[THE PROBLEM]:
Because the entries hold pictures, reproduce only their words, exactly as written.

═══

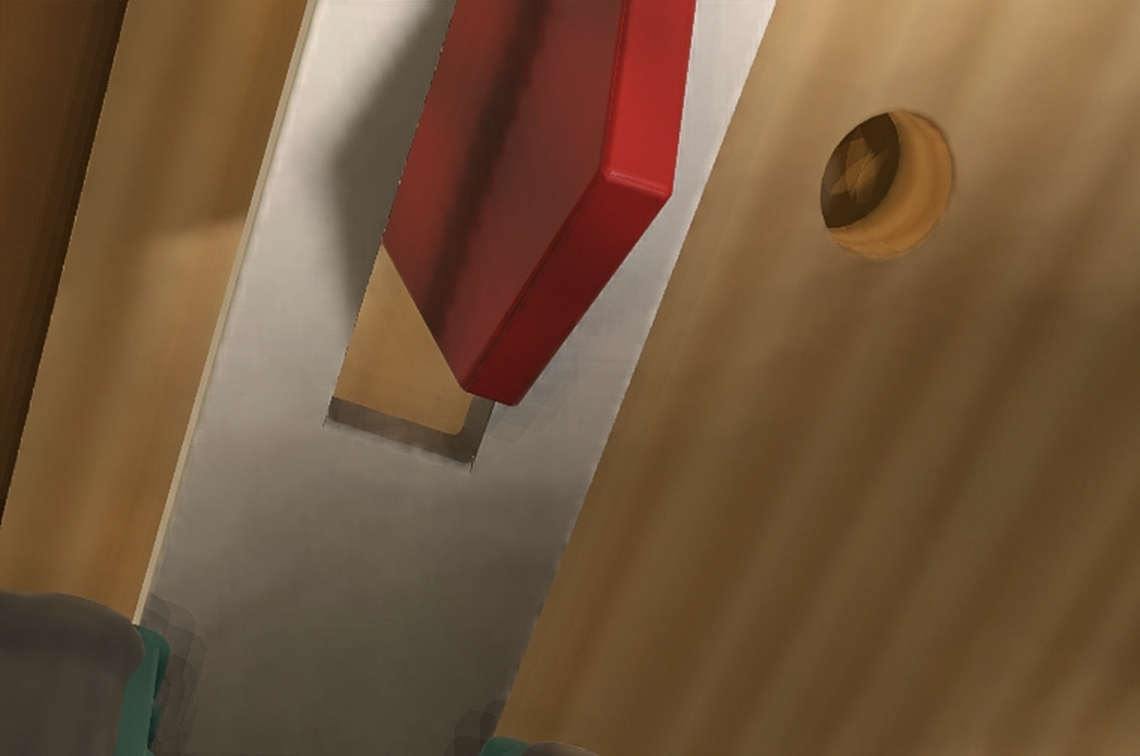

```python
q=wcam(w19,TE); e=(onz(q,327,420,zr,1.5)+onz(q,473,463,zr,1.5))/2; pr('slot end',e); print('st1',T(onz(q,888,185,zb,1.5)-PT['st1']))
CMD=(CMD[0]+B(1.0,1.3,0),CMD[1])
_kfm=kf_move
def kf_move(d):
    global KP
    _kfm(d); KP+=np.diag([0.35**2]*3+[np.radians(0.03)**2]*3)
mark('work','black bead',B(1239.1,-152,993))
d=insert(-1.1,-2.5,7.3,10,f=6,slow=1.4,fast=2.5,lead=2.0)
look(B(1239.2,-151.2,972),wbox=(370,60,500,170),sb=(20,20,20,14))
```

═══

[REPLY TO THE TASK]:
```python
q=wcam(w19,TE); e=(onz(q,327,420,zr,1.5)+onz(q,473,463,zr,1.5))/2; pr('slot end',e); print('st1',T(onz(q,888,185,zb,1.5)-PT['st1']))
CMD=(CMD[0]+B(1.0,1.3,0),CMD[1])
_kfm=kf_move
def kf_move(d):
    global KP
    _kfm(d); KP+=np.diag([0.35**2]*3+[np.radians(0.03)**2]*3)
mark('work','black bead',B(1239.1,-152,993))
d=insert(-1.1,-2.5,7.3,10,f=6,slow=1.4,fast=2.5,lead=2.0)
look(B(1239.2,-151.2,972),wbox=(370,60,500,170),sb=(20,20,20,14))
```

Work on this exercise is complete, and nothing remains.